February 14, 2016

The Progressives’ Itch to Regulate Speech

Bernie Sanders, greedy for power to punish people he considers greedy, has occasioned 2016’s best joke (reported in Bloomberg Businessweek): “In the Bernie Sanders drinking game, every time he mentions a free government program, you drink someone else’s beer.” But neither Sanders’ nor Hillary Clinton’s hostility to the First Amendment is amusing.

Bernie Sanders, greedy for power to punish people he considers greedy, has occasioned 2016’s best joke (reported in Bloomberg Businessweek): “In the Bernie Sanders drinking game, every time he mentions a free government program, you drink someone else’s beer.” But neither Sanders’ nor Hillary Clinton’s hostility to the First Amendment is amusing.

Both have voted to do something never done before — make the Bill of Rights less protective. They favor amending the First Amendment to permit government regulation of political campaign speech. Hence they embrace progressivism’s logic, as it has been explained separately, and disapprovingly, by two eminent economists, Ronald Coase and Aaron Director:

There is no reason the regulatory, redistributive state should distinguish between various markets. So, government that is competent and duty-bound to regulate markets for goods and services to promote social justice is competent and duty-bound to regulate the marketplace of ideas for the same purpose.

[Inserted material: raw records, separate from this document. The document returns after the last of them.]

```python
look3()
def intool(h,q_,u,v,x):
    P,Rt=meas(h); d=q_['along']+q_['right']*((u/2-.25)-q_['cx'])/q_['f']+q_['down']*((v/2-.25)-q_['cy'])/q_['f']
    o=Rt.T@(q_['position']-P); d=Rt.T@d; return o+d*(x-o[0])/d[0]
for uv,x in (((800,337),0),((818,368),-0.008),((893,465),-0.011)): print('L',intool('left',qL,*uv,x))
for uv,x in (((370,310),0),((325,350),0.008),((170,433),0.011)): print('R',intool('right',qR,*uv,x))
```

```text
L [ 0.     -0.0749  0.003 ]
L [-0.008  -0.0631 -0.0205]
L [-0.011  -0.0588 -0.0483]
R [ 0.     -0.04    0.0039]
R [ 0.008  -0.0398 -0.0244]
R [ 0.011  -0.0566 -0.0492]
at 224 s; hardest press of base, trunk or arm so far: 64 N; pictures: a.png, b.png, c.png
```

Sanders and Clinton detest the Supreme Court’s 2010 Citizens United decision, which they say their court nominees will promise to reverse. It held that unions and corporations — especially incorporated advocacy groups, from the National Rifle Association to the Sierra Club — can engage in unregulated spending on political advocacy that is not coordinated with candidates or campaigns. The decision simply recognized that Americans do not forfeit their First Amendment rights when they come together in incorporated entities to magnify their voices by speaking collectively.

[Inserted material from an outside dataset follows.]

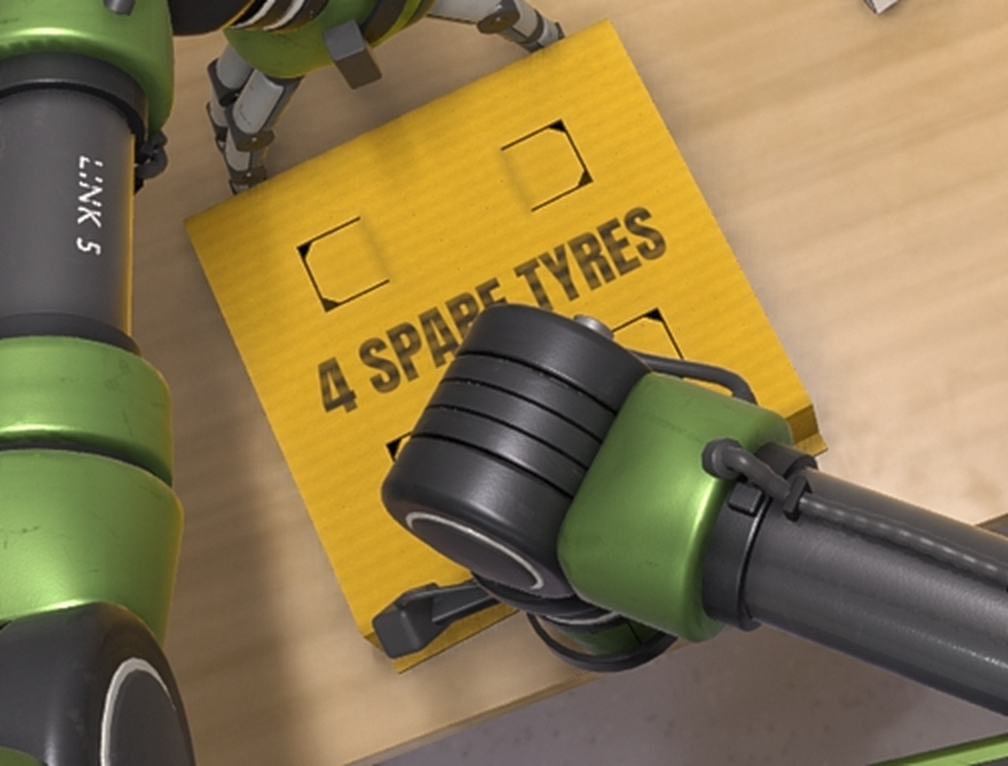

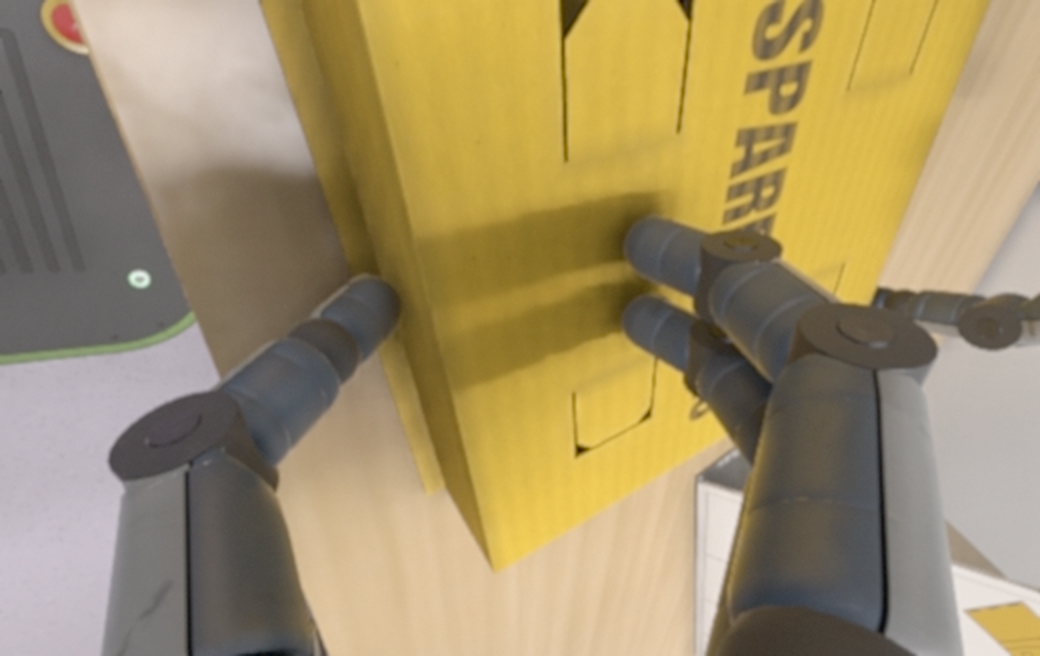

Opposition to Citizens United is frequently distilled into the slogan that “corporations are not people,” to which Sen. Elizabeth Warren, D-Mass., adds this example of progressive insight: “People have hearts. They have kids. They get jobs. They get sick. They cry. They dance. They live. They love. And they die.” And a few teach at Harvard Law School, as Warren was able to do only because Harvard did not die: It is descended from the first corporation chartered in colonial America.

Surely she learned in law school something she can relearn by reading “Are Corporations People?” in National Affairs quarterly by Carson Holloway of the University of Nebraska, Omaha. The concept of corporate personhood, he says, is not an invention of today’s conservatives. It derives from English common law and is “deeply rooted in our legal and constitutional tradition.”

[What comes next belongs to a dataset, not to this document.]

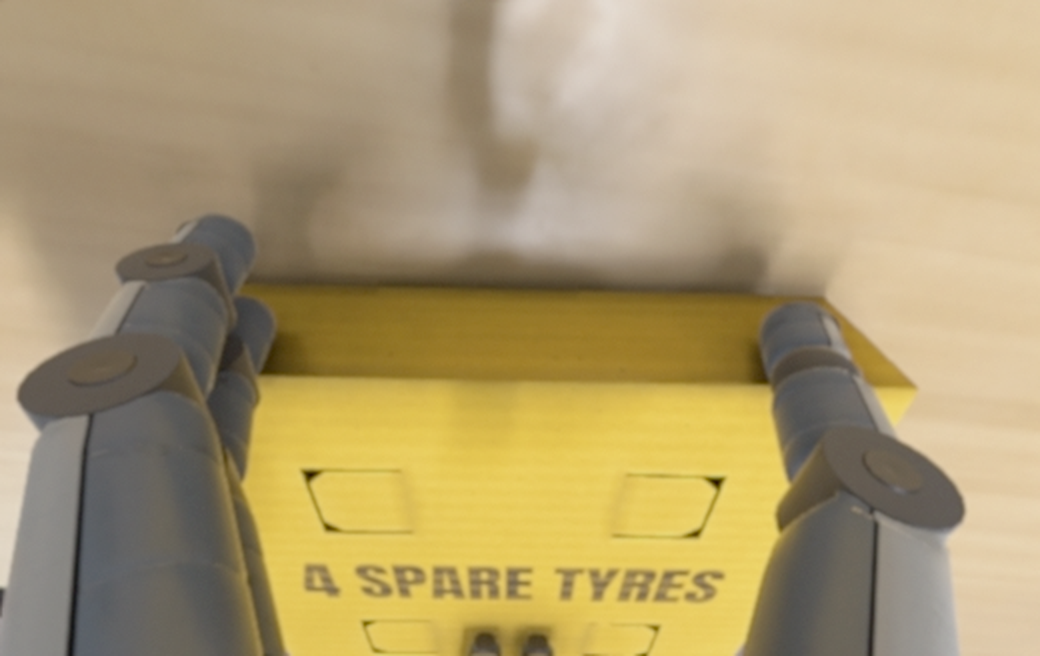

William Blackstone, the English jurist who richly influenced America’s Founders, said corporations are “artificial persons” created to encourage socially useful cooperation among individuals and are accorded certain rights so that they can hold property and have lives, identities and missions that span multiple generations. Early in America’s history, many for-profit corporations were less important than the nonprofit educational and religious corporations that still produce America’s robust civil society of freely cooperating citizens.

If corporations had no rights of personhood, they would have no constitutional protections against, for example, the arbitrary search and seizure by government of their property without just compensation. And there would be no principled reason for denying the right of free speech (the First Amendment does not use the word “person” in guaranteeing it) to for-profit (e.g., The New York Times) or nonprofit (e.g., the NAACP) corporations.

In his attack on the Bill of Rights, Sanders voted to exempt for-profit media corporations from government regulation of corporate speech. Why? Because such corporations, alone among for-profit and nonprofit corporations, are uniquely altruistic and disinterested? Please.

In 2007, in a Cato Institute lecture, Judge Janice Rogers Brown of the U.S. Court of Appeals for the D.C. Circuit warned us: People who are eager to weaken protection of private property in order to enable government to redistribute wealth will also want to weaken constitutional protections of free speech in order to empower government to redistribute ideas.

Since then, college campuses have been responsive to people eager to regulate what others say, hear and see. Now, in the name of campaign finance reform, progressives like Sanders and Clinton want to expand government’s regulatory reach to political speech.

Both are ardent for equality and, as Brown foresaw, the argument for economic equality easily becomes an argument for equalizing political influence. The argument is: Government regulates or seizes property in the name of equity, so why not also, for the same reason, regulate the quantity, content and timing of speech intended to “influence elections”?

Progressives, with their collectivist itch, are ever eager to break private institutions to the saddle of the state, and to fill private spaces with regulations. Do they consider government uniquely altruistic and disinterested? Please.